Сладко.
Жадно.
Давно…
Я безвозвратно теряюсь в мыслях и наталкиваюсь на его плечо. Он как раз остановился, чтобы придержать для меня входную дверь. Я хватаюсь за нее, покачиваясь на высоких каблуках, но Паша опускает руку ниже и обжигает мою спину прикосновением. Он машинально надвигается, чтобы придержать меня, а я окончательно запутываюсь.
Мне кажется, что маска покерного игрока на мгновение спадает с его лица. Показывается живая эмоция, когда мы становимся слишком близко. Он касается меня пальцами, набредая на вырез на спине, и выдыхает перекрученным воздухом. Это первое. А второе, его парфюм вдруг кажется прежним. Словно он точно такой же, каким был в прошлом. В том самом, в котором он покрывал мою кожу терпкими поцелуями, а я дурачилась и неуклюже разрывала упаковку духов, чтобы нанести первые капли аромата собственными руками.
— Так и не привыкла к каблукам? — он спрашивает, а пальцами перебирает, запуская ток по моим окончаниям. — Зачем тогда жертвы?
— Жертвы?
— Шпильки стриптизерши.
Он вновь оглядывает меня с ног до головы. Мой внешний вид все-таки задевает его. То ли злость, то ли раздражение, то ли еще что-то, но оно скребет его нутро. Мне самой неловко, я не хочу быть в коротком платье, которое повторяет каждый изгиб моего тела, а вместо туфель я бы выбрала тканевые кроссовки. Будь здесь Роберт, я бы уже выторговала у него пиджак. Сказала бы, что мне холодно, и посмотрела умоляющими глазами.
— Ты хамишь, — произношу.
— Да, мне это часто говорят.
— Павел, — мне чудом удается вспомнить официальный тон, после чего я веду плечами и этого оказывается достаточно.
— У нас тут неформальная обстановка, — холодно произносит Павел, убирая ладонь с моего тела.— Я могу найти кеды.
— Твоей жены?
Я не собиралась спрашивать о его браке, но нервы берут свое. Больше всего я боюсь, что этот день станет намного труднее. Что дверь распахнется и в гостиной окажется счастливая семья из рекламного ролика. Навстречу выйдет красавица-жена с белоснежной улыбкой и идеальной фигурой, а за ней хвостиком выбегут детишки. Эта картинка когда-то жила в моем сердце, только на месте жены была я.
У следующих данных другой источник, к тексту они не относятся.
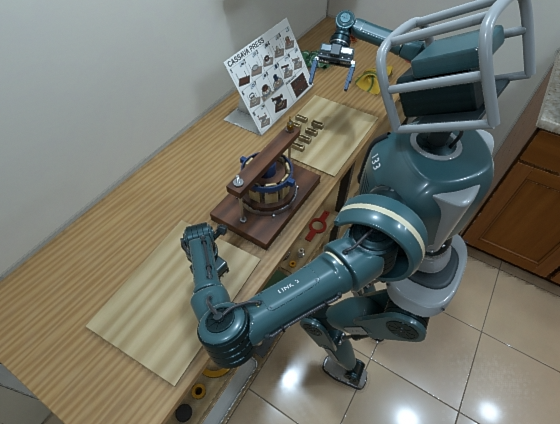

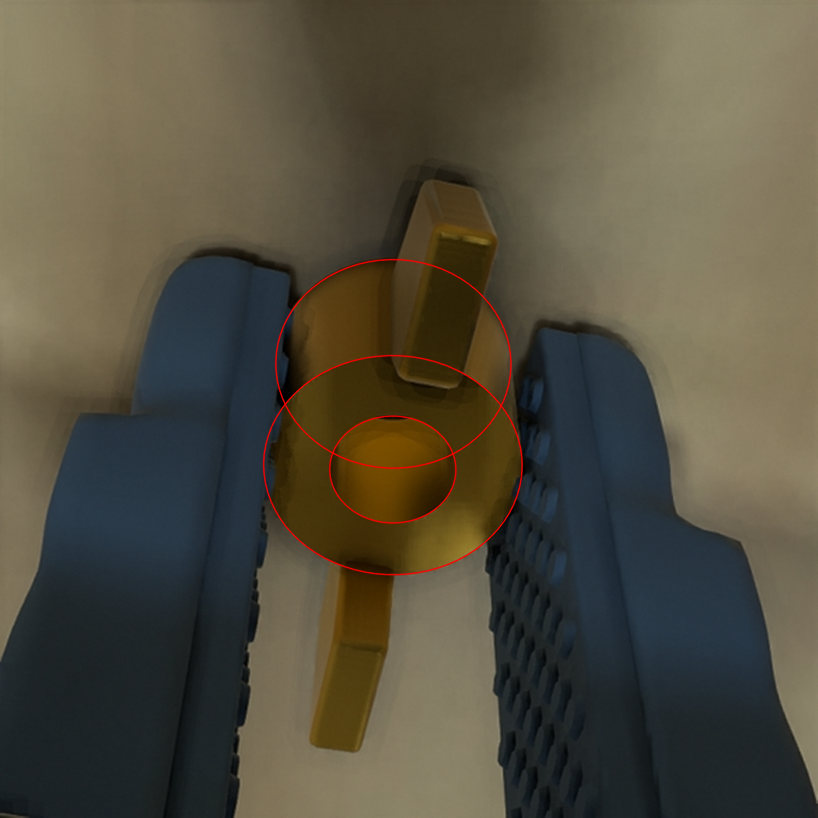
Я мечтала о семье с Пашей. Поэтому меня бросает в холод от одной мысли, что на нее придется смотреть со стороны. Я сама не знаю, выше это моих сил или нет, сколько дежурных улыбок мне понадобится и сколько во мне актерского таланта. Я не знаю, что почувствую, и не хочу узнавать.
— Я не женат, — отвечает Паша. — Но женская обувь в доме есть.
Он входит в дом первым.
Он не женат.
Не женат.
Я встряхиваю головой и иду за ним. Слышу голос их с Робертом мамы, который успела запомнить. Ее зовут Маргарита, она настояла, чтобы я не упоминала отчество, и вообще она производит приятное легкое впечатление. Даже странно, что у нее получились сыновья со столь тяжелыми запутанными характерами. Наверное, каждый из них пошел в своего отца.
— Есения! — почти что поет она, пересекая темно-коричневую гостиную в стиле старого английского клуба. — Роберт только что звонил, он скоро будет. Застрял в офисе, на него сейчас все накинулись и не дают шагу шагнуть. Он долго отсутствовал в стране, вот и результат.
Она разводит руками. Как будто извиняется передо мной за занятость сына.
— Да, он говорил, — я киваю ей и протягиваю ладонь, когда догадываюсь, что она хочет приобнять меня.
На секунду улыбка Маргариты становится натужной. Она замечает мой наряд, но воспитание не позволяет ей коснуться этой темы.
— Паша должен показать тебе дом, — она оглядывается через плечо, ища сына. — Он построил его четыре года назад, когда основал свою компанию. Дом очень большой.